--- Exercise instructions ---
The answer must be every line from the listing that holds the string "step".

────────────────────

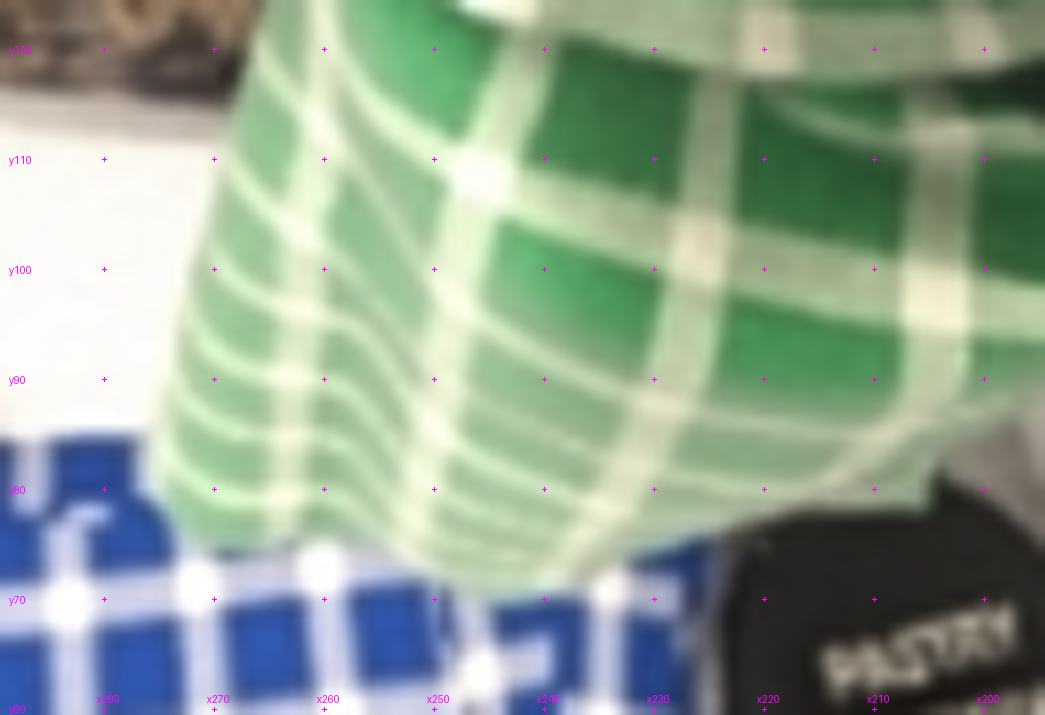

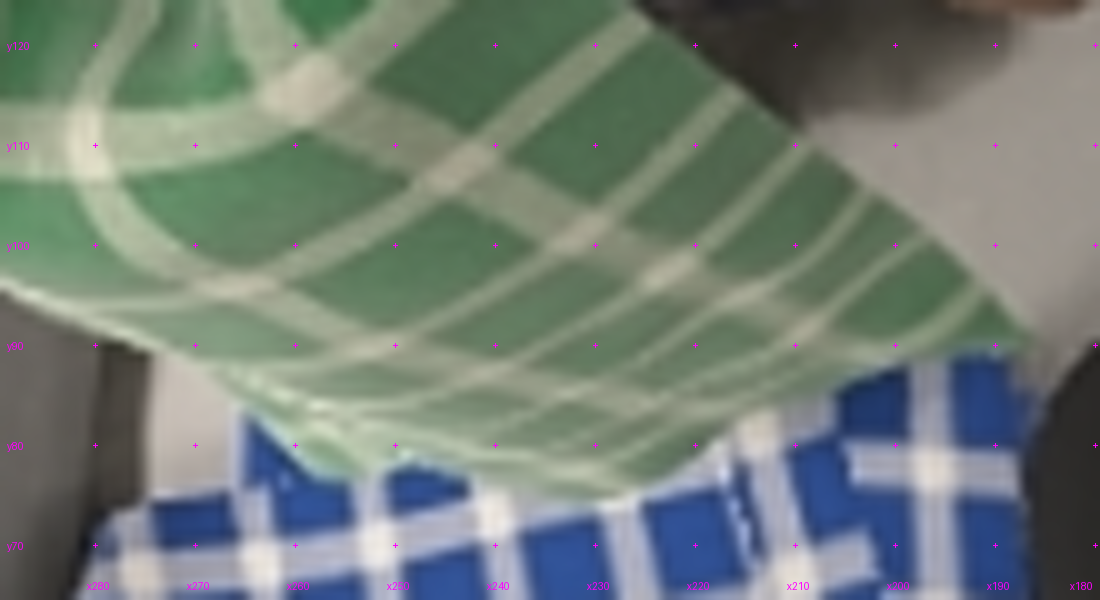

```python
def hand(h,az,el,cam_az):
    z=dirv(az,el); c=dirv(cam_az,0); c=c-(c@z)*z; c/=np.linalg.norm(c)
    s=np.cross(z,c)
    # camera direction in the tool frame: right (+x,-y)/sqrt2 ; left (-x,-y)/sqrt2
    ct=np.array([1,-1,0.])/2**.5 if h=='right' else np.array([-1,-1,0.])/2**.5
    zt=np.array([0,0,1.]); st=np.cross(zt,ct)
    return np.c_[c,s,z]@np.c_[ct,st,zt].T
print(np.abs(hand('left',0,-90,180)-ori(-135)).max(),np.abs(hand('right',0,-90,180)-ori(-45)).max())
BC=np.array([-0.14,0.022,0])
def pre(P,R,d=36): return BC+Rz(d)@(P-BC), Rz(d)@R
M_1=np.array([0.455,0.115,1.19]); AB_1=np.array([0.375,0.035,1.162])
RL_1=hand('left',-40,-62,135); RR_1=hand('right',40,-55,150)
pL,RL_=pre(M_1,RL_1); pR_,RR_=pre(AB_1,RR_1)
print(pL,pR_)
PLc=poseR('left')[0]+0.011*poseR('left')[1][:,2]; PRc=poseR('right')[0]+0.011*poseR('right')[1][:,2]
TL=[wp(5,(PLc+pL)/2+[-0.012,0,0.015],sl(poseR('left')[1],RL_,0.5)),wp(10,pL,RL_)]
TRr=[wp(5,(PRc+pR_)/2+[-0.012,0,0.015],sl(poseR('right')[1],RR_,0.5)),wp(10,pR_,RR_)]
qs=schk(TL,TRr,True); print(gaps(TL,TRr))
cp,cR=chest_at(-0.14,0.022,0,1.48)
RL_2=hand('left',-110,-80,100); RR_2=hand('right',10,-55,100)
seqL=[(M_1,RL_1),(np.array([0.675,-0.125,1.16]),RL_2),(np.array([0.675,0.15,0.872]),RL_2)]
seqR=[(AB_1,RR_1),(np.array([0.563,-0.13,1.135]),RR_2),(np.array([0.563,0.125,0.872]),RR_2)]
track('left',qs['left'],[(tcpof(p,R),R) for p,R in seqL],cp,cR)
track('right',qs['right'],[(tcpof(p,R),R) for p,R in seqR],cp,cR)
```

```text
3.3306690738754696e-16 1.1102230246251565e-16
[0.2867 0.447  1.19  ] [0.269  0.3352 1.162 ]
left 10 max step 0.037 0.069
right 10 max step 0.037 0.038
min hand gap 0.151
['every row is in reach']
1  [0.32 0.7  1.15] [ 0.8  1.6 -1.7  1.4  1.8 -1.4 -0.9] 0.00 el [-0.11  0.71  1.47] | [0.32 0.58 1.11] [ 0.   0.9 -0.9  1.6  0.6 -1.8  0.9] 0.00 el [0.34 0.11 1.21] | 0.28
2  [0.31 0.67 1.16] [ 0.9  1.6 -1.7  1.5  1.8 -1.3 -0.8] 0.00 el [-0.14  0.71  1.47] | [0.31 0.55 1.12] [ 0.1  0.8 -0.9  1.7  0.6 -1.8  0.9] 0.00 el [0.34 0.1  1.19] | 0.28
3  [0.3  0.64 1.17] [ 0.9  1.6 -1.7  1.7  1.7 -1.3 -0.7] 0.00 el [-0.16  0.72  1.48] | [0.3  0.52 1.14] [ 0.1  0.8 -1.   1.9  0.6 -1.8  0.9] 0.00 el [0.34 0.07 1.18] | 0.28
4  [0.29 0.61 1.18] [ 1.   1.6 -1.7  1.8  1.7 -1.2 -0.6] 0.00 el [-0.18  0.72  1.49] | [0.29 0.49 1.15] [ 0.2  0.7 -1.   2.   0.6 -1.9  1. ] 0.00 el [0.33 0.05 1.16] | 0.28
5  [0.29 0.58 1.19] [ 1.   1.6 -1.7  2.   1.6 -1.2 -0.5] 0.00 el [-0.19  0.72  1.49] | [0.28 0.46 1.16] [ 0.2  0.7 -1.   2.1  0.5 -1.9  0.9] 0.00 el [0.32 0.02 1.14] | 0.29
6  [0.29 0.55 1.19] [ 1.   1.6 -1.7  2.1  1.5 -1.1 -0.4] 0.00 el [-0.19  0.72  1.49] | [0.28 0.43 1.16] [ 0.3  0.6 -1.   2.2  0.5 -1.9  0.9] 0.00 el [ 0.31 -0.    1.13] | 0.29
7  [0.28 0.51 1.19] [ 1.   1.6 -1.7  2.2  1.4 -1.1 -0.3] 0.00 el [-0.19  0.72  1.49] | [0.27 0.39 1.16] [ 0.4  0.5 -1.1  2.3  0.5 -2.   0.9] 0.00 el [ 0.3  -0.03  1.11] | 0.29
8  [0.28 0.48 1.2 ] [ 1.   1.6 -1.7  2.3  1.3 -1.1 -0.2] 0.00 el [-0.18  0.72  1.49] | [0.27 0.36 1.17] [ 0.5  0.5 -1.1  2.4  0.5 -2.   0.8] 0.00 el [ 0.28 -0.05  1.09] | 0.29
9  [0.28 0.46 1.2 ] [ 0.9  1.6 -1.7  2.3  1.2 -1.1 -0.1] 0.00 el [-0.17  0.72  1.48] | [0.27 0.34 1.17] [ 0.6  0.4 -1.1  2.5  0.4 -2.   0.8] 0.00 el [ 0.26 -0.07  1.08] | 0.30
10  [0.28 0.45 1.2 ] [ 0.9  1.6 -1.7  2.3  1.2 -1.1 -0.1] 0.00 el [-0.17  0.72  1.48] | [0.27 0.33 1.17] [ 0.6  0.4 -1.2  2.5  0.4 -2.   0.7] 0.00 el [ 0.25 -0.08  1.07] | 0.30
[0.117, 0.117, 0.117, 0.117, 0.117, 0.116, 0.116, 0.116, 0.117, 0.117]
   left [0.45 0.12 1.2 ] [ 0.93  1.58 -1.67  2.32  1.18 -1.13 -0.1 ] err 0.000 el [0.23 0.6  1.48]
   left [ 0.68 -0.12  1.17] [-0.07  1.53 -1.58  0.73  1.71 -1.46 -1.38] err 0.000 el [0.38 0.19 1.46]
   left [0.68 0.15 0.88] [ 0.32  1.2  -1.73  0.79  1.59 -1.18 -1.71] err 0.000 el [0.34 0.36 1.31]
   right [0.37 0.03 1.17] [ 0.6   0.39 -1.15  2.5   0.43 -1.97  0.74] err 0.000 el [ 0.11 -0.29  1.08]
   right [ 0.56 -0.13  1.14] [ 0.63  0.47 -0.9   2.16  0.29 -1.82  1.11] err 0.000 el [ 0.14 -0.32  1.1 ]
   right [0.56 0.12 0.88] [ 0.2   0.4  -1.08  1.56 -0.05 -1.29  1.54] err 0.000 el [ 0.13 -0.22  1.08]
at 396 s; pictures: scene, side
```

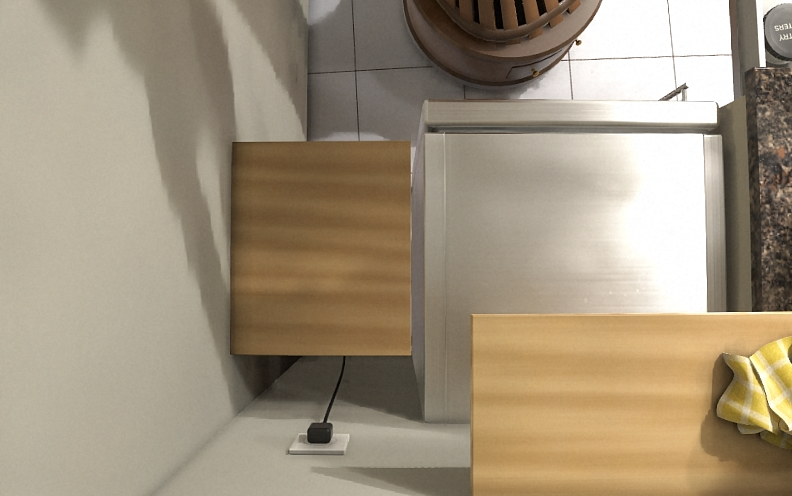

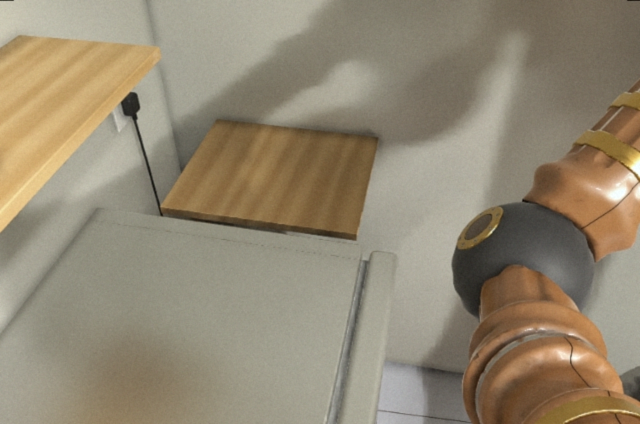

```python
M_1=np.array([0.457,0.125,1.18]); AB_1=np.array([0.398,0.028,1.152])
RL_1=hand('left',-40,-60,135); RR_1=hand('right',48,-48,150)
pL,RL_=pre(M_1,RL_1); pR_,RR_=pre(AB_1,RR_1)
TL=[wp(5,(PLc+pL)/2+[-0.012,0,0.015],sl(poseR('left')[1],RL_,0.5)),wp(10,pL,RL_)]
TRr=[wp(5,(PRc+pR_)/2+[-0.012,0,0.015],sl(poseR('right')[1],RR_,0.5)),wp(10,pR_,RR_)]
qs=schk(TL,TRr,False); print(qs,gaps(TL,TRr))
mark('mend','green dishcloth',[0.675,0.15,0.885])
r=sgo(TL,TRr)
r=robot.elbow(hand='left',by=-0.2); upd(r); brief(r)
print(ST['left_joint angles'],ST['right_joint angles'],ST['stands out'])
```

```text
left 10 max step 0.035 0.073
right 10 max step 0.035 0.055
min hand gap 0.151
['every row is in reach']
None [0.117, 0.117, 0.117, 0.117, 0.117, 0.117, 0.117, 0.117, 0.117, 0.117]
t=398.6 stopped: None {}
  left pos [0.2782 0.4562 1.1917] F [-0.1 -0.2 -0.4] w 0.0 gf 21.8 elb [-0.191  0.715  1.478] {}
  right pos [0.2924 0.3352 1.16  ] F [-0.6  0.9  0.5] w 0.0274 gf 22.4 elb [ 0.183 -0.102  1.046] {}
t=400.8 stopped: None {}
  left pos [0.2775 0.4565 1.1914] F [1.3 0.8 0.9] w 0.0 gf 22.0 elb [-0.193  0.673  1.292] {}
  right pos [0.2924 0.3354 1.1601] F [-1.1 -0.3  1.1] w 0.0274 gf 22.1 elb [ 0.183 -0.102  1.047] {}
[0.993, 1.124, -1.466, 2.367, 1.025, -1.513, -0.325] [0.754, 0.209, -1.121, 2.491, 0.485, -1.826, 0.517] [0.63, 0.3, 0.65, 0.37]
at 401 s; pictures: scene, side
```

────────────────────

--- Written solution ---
left 10 max step 0.037 0.069
right 10 max step 0.037 0.038
left 10 max step 0.035 0.073
right 10 max step 0.035 0.055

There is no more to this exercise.